The ratio of water and gas volumes significantly affects the coverage of formations by the displacement process and the efficiency of CO 2 application. Therefore, when using CO 2 to increase oil recovery, it is extremely important to determine the optimal sizes of slugs and the ratio of water and gas during their alternating injection in specific geological and physical conditions of the fields. This is possible only on the basis of mathematical (adequate to the model process) reliable information about the structure and state of saturation of the formation and correct economic criteria.

The economic efficiency of using CO 2 to increase oil recovery is determined based on its costs per unit volume of oil at the mouth of an injection well, i.e., specific additional oil production, and the price of oil.

The costs of CO 2 can vary widely depending on the source of its production.

Natural CO 2 from deposits located near oil fields will obviously be the cheapest. Natural accumulations of CO 2 have so far been discovered in the Semividovskoye field ( Western Siberia) and Astrakhan. It contains up to 20-30% of inactive components - methane, nitrogen, etc.

The largest resources of artificial CO 2 are provided by power plants, factories for producing artificial gas from coal, shale and other chemical plants. From the flue gases of a 250 MW thermal power plant, 2.5 million tons of CO 2 can be obtained per year.

Plants producing artificial hydrocarbon gas from coal emit 3-4 times more CO 2 as a by-product than the target product. This gas must be purified, compressed and transported to oil fields. According to some projects, with a transportation distance of up to 800 km, the cost of 1000 m 3 CO 2 will be 35-40 dollars. At this cost of CO 2 and the indicated specific consumption for oil production, 1 ton of additional oil will cost approximately 30-80 dollars. Even with such unit costs, the method is of industrial interest at the current oil price.

Disadvantages of the method, limitations, problems . The main disadvantage of the method of extracting residual oil using CO 2 is the reduction in the sweep of formations by displacement compared to conventional waterflooding, especially when it is incompletely miscible with oil. If it were possible to ensure that the coverage of formations by displacing CO 2 was the same as during waterflooding, then it would be possible to obtain a significant increase in oil recovery, since in the zone where CO 2 mixes with oil, very little residual oil remains - 3-5% . As noted, the reduction in the coverage of formations by displacement can be reduced in different ways - by improving the conditions of miscibility with alternating rims of water and gas, changing their size, selective isolation of certain intervals of formations to level out the advancement of CO 2, cyclic impact on the formations, appropriate placement of wells and opening up formations in them and etc.

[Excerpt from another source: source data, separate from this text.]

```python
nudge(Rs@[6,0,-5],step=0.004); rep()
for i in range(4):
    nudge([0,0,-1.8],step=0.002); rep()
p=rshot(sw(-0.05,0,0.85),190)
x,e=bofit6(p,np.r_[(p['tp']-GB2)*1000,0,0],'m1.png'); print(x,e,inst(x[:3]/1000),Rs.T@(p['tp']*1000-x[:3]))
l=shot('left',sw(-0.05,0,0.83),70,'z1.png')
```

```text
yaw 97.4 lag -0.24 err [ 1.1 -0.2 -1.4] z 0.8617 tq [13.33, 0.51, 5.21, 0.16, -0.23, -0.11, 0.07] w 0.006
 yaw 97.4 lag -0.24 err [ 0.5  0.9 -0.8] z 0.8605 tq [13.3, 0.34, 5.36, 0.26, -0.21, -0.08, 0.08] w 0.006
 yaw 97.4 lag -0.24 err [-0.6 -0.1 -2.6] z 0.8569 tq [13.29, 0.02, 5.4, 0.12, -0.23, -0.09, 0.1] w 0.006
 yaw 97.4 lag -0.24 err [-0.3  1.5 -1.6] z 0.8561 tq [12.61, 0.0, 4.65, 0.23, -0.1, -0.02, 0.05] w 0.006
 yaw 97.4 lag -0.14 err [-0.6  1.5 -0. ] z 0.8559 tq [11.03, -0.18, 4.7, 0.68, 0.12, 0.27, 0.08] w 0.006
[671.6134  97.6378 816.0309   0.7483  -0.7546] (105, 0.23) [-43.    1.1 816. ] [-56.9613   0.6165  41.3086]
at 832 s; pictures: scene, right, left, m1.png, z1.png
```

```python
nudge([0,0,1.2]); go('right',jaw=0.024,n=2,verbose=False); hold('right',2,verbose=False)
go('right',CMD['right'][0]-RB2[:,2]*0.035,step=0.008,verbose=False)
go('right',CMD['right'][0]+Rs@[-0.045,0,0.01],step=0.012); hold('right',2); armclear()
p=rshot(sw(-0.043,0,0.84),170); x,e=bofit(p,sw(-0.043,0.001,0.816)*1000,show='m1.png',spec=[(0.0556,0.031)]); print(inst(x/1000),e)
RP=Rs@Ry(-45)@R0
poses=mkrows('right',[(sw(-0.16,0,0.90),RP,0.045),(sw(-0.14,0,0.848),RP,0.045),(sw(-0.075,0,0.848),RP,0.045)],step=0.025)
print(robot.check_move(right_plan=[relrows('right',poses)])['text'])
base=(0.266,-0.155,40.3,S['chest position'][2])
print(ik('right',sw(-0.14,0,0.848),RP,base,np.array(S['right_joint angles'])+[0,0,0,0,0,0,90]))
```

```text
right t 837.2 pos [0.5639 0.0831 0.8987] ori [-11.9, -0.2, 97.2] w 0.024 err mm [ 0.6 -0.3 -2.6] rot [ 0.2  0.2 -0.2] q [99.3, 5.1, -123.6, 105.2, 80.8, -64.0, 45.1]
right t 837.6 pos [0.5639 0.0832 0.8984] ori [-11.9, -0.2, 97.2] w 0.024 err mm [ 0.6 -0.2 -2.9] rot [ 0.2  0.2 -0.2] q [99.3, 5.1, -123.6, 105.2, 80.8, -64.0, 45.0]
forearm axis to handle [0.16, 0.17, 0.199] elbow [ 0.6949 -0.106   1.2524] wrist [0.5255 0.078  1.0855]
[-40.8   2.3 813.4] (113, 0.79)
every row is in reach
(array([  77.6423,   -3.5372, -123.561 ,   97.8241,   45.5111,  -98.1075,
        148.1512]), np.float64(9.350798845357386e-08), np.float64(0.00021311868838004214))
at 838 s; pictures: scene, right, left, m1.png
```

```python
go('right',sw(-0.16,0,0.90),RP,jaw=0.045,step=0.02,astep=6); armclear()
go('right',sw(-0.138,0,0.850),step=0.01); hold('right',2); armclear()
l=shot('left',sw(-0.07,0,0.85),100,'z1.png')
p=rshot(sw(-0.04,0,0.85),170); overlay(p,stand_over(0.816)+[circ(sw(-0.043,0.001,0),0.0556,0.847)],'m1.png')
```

Another disadvantage of the method, apparently, should be considered that CO 2, under conditions of incomplete miscibility with oil, extracts light hydrocarbons from it, carries them away, and heavy oil fractions remain in the formation. It will be more difficult to remove them in the future, since they become less mobile and, possibly, fall out onto the surface of the pores, changing the wettability of the medium.

A limitation for the use of CO 2 for the purpose of increasing oil recovery, in addition to geological and physical criteria, will obviously be the availability of CO 2 resources in the area of ​​oil fields or available for transportation to the fields with favorable economic indicators. We can assume that the distance of the CO 2 source from the field is more than 400-600 km, its cost (at the mouth of injection wells) is more than 40-50 rubles. and the low selling price of oil will be serious obstacles to the use of CO 2 on an industrial scale.

The most difficult problems that arise when using CO 2 to increase oil recovery include the possibility of corrosion of injection and production wells and oilfield equipment, the need for CO 2 recycling - removal from produced hydrocarbon gases on the surface and reinjection into oil reservoirs. Pure CO 2 (without moisture) is not dangerous in terms of corrosion. But when alternating with water in an injection well or after mixing with it in the formation and when appearing in production wells and on the surface, it becomes corrosive.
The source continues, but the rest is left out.